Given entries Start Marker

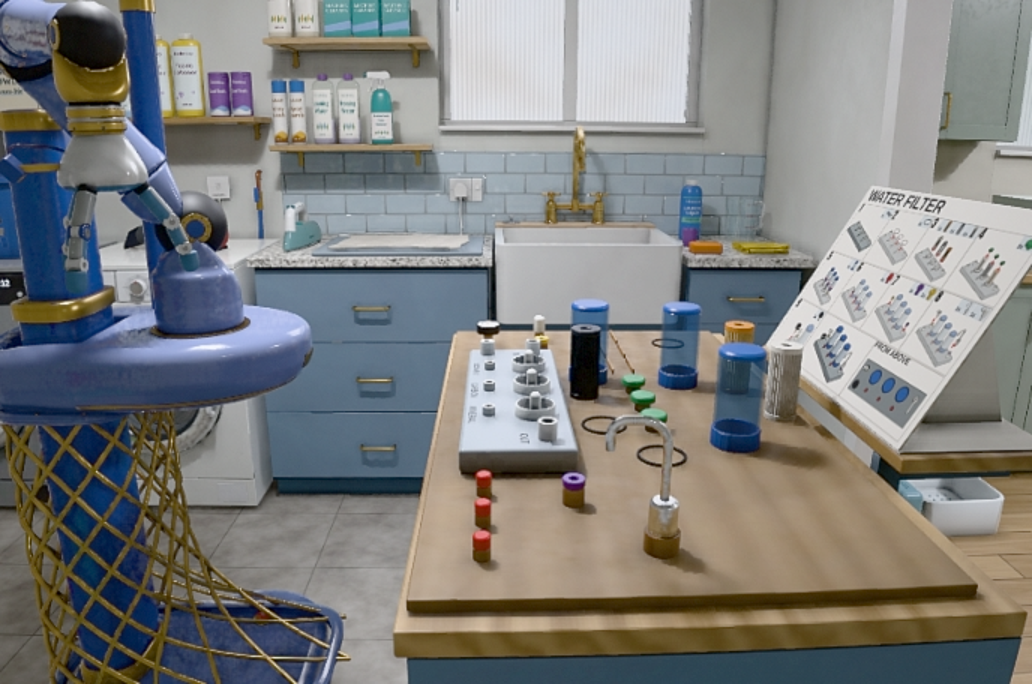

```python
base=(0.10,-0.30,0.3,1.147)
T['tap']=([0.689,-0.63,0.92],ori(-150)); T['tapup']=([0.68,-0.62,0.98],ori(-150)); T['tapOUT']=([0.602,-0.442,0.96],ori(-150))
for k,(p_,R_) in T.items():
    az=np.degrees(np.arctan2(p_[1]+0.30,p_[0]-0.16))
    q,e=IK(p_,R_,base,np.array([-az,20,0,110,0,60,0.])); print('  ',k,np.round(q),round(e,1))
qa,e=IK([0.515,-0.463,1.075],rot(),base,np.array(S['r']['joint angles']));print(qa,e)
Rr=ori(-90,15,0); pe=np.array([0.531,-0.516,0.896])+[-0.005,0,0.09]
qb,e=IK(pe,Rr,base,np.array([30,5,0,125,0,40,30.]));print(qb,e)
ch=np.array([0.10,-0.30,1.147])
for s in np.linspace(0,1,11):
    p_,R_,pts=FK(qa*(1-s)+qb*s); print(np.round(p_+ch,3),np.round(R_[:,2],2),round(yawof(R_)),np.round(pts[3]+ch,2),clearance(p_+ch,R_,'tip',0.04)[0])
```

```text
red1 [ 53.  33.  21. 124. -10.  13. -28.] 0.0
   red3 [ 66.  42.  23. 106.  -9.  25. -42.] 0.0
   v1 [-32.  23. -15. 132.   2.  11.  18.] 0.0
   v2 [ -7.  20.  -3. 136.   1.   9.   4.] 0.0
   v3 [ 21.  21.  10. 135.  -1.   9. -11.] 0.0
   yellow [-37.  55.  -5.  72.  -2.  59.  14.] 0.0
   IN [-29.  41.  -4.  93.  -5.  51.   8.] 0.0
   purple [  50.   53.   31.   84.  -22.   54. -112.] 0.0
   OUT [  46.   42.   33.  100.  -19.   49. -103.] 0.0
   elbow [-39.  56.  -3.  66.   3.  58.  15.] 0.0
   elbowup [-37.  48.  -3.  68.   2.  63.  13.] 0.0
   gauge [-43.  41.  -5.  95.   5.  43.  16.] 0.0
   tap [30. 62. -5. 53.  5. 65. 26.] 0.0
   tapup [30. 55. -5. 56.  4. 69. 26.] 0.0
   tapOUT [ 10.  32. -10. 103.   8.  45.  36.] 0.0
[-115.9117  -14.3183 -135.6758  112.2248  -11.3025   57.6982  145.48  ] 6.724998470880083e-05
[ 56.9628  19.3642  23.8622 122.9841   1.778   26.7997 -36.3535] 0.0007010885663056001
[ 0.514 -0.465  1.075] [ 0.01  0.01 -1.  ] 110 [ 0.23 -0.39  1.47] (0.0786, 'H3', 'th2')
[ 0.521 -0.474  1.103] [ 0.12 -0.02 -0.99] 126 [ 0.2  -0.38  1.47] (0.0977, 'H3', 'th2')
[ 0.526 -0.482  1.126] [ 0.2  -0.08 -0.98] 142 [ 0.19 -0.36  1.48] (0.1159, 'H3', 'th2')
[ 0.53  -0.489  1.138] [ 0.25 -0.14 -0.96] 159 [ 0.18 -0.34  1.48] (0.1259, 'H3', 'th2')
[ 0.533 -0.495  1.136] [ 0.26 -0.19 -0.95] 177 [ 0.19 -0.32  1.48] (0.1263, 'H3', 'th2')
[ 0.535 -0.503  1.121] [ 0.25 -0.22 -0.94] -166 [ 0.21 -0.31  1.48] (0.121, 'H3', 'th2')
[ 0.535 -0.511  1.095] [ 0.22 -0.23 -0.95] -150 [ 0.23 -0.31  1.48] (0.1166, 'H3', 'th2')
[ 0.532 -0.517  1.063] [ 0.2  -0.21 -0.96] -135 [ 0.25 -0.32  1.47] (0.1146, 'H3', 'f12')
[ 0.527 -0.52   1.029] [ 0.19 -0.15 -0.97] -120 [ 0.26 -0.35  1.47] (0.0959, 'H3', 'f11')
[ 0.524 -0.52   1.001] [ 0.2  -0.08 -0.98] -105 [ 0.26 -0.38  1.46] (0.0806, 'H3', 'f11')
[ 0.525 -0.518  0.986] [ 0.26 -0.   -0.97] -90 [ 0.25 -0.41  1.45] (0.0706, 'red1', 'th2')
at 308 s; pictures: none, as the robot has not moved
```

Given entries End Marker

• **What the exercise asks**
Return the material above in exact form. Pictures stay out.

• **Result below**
```python
base=(0.10,-0.30,0.3,1.147)
T['tap']=([0.689,-0.63,0.92],ori(-150)); T['tapup']=([0.68,-0.62,0.98],ori(-150)); T['tapOUT']=([0.602,-0.442,0.96],ori(-150))
for k,(p_,R_) in T.items():
    az=np.degrees(np.arctan2(p_[1]+0.30,p_[0]-0.16))
    q,e=IK(p_,R_,base,np.array([-az,20,0,110,0,60,0.])); print('  ',k,np.round(q),round(e,1))
qa,e=IK([0.515,-0.463,1.075],rot(),base,np.array(S['r']['joint angles']));print(qa,e)
Rr=ori(-90,15,0); pe=np.array([0.531,-0.516,0.896])+[-0.005,0,0.09]
qb,e=IK(pe,Rr,base,np.array([30,5,0,125,0,40,30.]));print(qb,e)
ch=np.array([0.10,-0.30,1.147])
for s in np.linspace(0,1,11):
    p_,R_,pts=FK(qa*(1-s)+qb*s); print(np.round(p_+ch,3),np.round(R_[:,2],2),round(yawof(R_)),np.round(pts[3]+ch,2),clearance(p_+ch,R_,'tip',0.04)[0])
```

```text
red1 [ 53.  33.  21. 124. -10.  13. -28.] 0.0
   red3 [ 66.  42.  23. 106.  -9.  25. -42.] 0.0
   v1 [-32.  23. -15. 132.   2.  11.  18.] 0.0
   v2 [ -7.  20.  -3. 136.   1.   9.   4.] 0.0
   v3 [ 21.  21.  10. 135.  -1.   9. -11.] 0.0
   yellow [-37.  55.  -5.  72.  -2.  59.  14.] 0.0
   IN [-29.  41.  -4.  93.  -5.  51.   8.] 0.0
   purple [  50.   53.   31.   84.  -22.   54. -112.] 0.0
   OUT [  46.   42.   33.  100.  -19.   49. -103.] 0.0
   elbow [-39.  56.  -3.  66.   3.  58.  15.] 0.0
   elbowup [-37.  48.  -3.  68.   2.  63.  13.] 0.0
   gauge [-43.  41.  -5.  95.   5.  43.  16.] 0.0
   tap [30. 62. -5. 53.  5. 65. 26.] 0.0
   tapup [30. 55. -5. 56.  4. 69. 26.] 0.0
   tapOUT [ 10.  32. -10. 103.   8.  45.  36.] 0.0
[-115.9117  -14.3183 -135.6758  112.2248  -11.3025   57.6982  145.48  ] 6.724998470880083e-05
[ 56.9628  19.3642  23.8622 122.9841   1.778   26.7997 -36.3535] 0.0007010885663056001
[ 0.514 -0.465  1.075] [ 0.01  0.01 -1.  ] 110 [ 0.23 -0.39  1.47] (0.0786, 'H3', 'th2')
[ 0.521 -0.474  1.103] [ 0.12 -0.02 -0.99] 126 [ 0.2  -0.38  1.47] (0.0977, 'H3', 'th2')
[ 0.526 -0.482  1.126] [ 0.2  -0.08 -0.98] 142 [ 0.19 -0.36  1.48] (0.1159, 'H3', 'th2')
[ 0.53  -0.489  1.138] [ 0.25 -0.14 -0.96] 159 [ 0.18 -0.34  1.48] (0.1259, 'H3', 'th2')
[ 0.533 -0.495  1.136] [ 0.26 -0.19 -0.95] 177 [ 0.19 -0.32  1.48] (0.1263, 'H3', 'th2')
[ 0.535 -0.503  1.121] [ 0.25 -0.22 -0.94] -166 [ 0.21 -0.31  1.48] (0.121, 'H3', 'th2')
[ 0.535 -0.511  1.095] [ 0.22 -0.23 -0.95] -150 [ 0.23 -0.31  1.48] (0.1166, 'H3', 'th2')
[ 0.532 -0.517  1.063] [ 0.2  -0.21 -0.96] -135 [ 0.25 -0.32  1.47] (0.1146, 'H3', 'f12')
[ 0.527 -0.52   1.029] [ 0.19 -0.15 -0.97] -120 [ 0.26 -0.35  1.47] (0.0959, 'H3', 'f11')
[ 0.524 -0.52   1.001] [ 0.2  -0.08 -0.98] -105 [ 0.26 -0.38  1.46] (0.0806, 'H3', 'f11')
[ 0.525 -0.518  0.986] [ 0.26 -0.   -0.97] -90 [ 0.25 -0.41  1.45] (0.0706, 'red1', 'th2')
at 308 s; pictures: none, as the robot has not moved
```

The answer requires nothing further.